Exceptional food and drinks in hard-to-find locations.

Shimbashi Shimizu and Noyashichi are two of the most exceptional restaurants I have ever had the pleasure of eating and drinking in. And, with these recommendations, I wish you the best of luck in finding either of them.

The former, named after its chef/proprietor Kunihiro Shimizu, is in the Shinbashi quarter of central Tokyo, terminus of Tokyo’s first railway built in 1872. It is, according to one observer, ‘a very safe neighbourhood replete with drunk salarymen’. We spotted none of them but the sheer numbers on the streets can be overwhelming. The act I was most proud of during our stay in fact took place at 8.30 am, at Shinagawa station in Tokyo’s business district, and consisted of guiding JR and our large suitcase through the vast stream of workers heading resolutely to their offices as we worked our way across them towards our bullet train. The crowds were almost as thick on our evening in Shimbashi. But do persist. And do make sure that you are accompanied by someone who speaks fluent Japanese as the chef prefers to be able to communicate with all his customers.

Like the vast majority of Tokyo’s restaurants, Shimbashi Shimizu is down a side street that I would never find again. And for anyone who has ever enjoyed eating at a sushi counter, there will be initially few surprises. We, a party of eight, walked in at 7 pm which turned out to be the second sitting. There in front of us was a spotless wooden counter, highly polished and completely empty. Behind it were four smiling Japanese men, all of whom seemed extremely pleased to see us.

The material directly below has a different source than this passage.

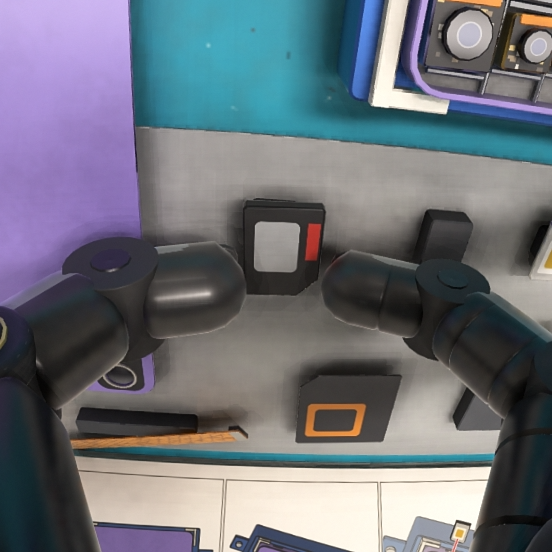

This was the first surprise. The road to sushi mastery is long – Shimizu spent numerous years learning his craft at Tsuruhachi in Tokyo – and as a result when the Japanese chefs finally open their own restaurants, the maestros tend to be severe. Not so here. Shimizu, 56, is obviously in charge but his friendly demeanour spread easily to his principal assistant to our right and the two others to our left. In addition, all of them, it seemed to me, went to the same barber with the same result. All have had the most severe ‘number one’ haircuts.

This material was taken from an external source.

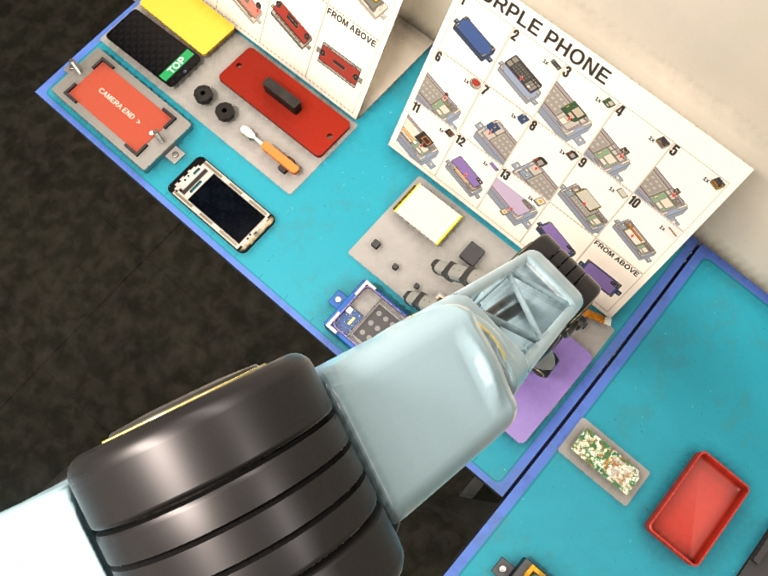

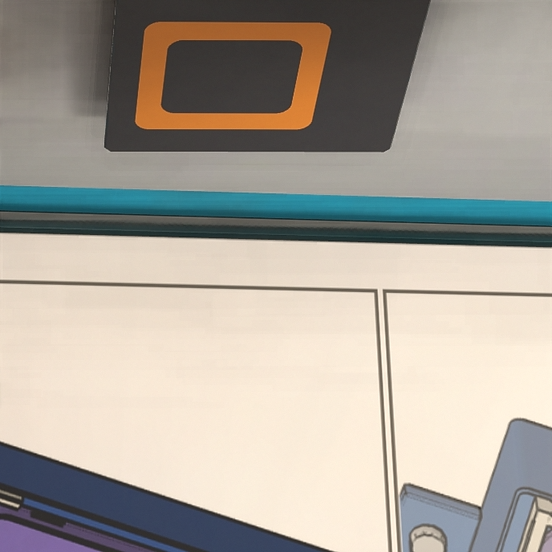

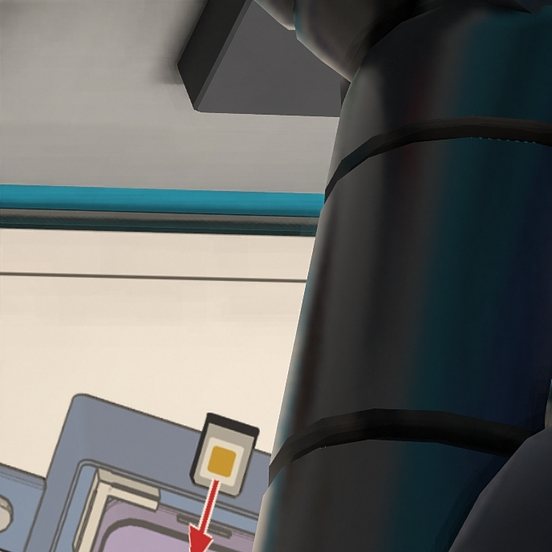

Before I continue in praise of what we were about to eat and drink, let me get a couple of small gripes out of the way. Firstly, while I always enjoy sitting at a sushi counter – I love watching chefs at work – I do not enjoy being in a party larger than two because of the difficulty of conversation. I find it inconvenient to put my head around the person next to me to engage in conversation or even to clink glasses. (At Noyashichi, we were a party of three and I barely conversed with my friend on the far side of JR who sat in between us.)

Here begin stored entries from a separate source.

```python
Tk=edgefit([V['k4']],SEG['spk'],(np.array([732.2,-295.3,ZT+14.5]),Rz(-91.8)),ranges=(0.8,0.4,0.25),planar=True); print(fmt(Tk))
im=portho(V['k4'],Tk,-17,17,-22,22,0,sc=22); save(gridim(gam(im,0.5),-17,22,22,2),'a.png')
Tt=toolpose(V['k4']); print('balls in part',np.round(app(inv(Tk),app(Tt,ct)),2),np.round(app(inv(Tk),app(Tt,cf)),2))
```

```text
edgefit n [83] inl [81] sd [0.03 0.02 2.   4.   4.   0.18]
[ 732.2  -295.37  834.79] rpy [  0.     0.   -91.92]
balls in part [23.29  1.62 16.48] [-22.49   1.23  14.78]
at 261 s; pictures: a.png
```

My other complaint is about the absence of menus in general. At neither of these restaurants was a menu either present at the outset of the meal nor offered as we left. I don’t believe that I am alone in thinking how important it is knowing either what I am about to eat or to know fully what I have eaten. When, growing somewhat tired, I asked after course 14 how many courses were left, I felt that I had let our side down. But I still managed to enjoy the subsequent four dishes.

Young sea eel soup

These gripes out of the way, I can report that Shimizu and his team produced an array of fabulous food. This began with a soup in which were floating slivers of young sea eel, soup that was rich and fragrant. This was followed by a series of fish dishes with unusual pairings: flounder with daikon, Japanese radish; scallop with salt that accentuated the bivalves’ sweetness; firefly squid caught, I was informed, in the Japan Sea only at this time of year, and cooked in a rich stock (see below); aoyagi (surf clam) with wasabi (which I saw being prepared): the sweet liver of an angler fish, its flavour again accentuated with wasabi; and, perhaps best of all, and certainly the most unusual, a piece of tairagi, fan shell, served as a sandwich inside a piece of seaweed. All this took an hour, before it was announced to us that the sushi would now begin.

firefly squid

This took the form of six different pieces which Shimizu formed and served to all eight of us, set in front of us directly on to the wooden counter. His hand movements were a combination of the highly personal and the automaton: I believe that, if I had asked him to close his eyes while he was making the sushi, the results would have been exactly the same. It was fun to watch just across the counter as he progressed from snapper to squid then to kinmedai, a dense red fish found only in the waters around Tokyo, followed by two types of tuna including toro, then kohada (young gizzard shad) before he ended with a piece of eel.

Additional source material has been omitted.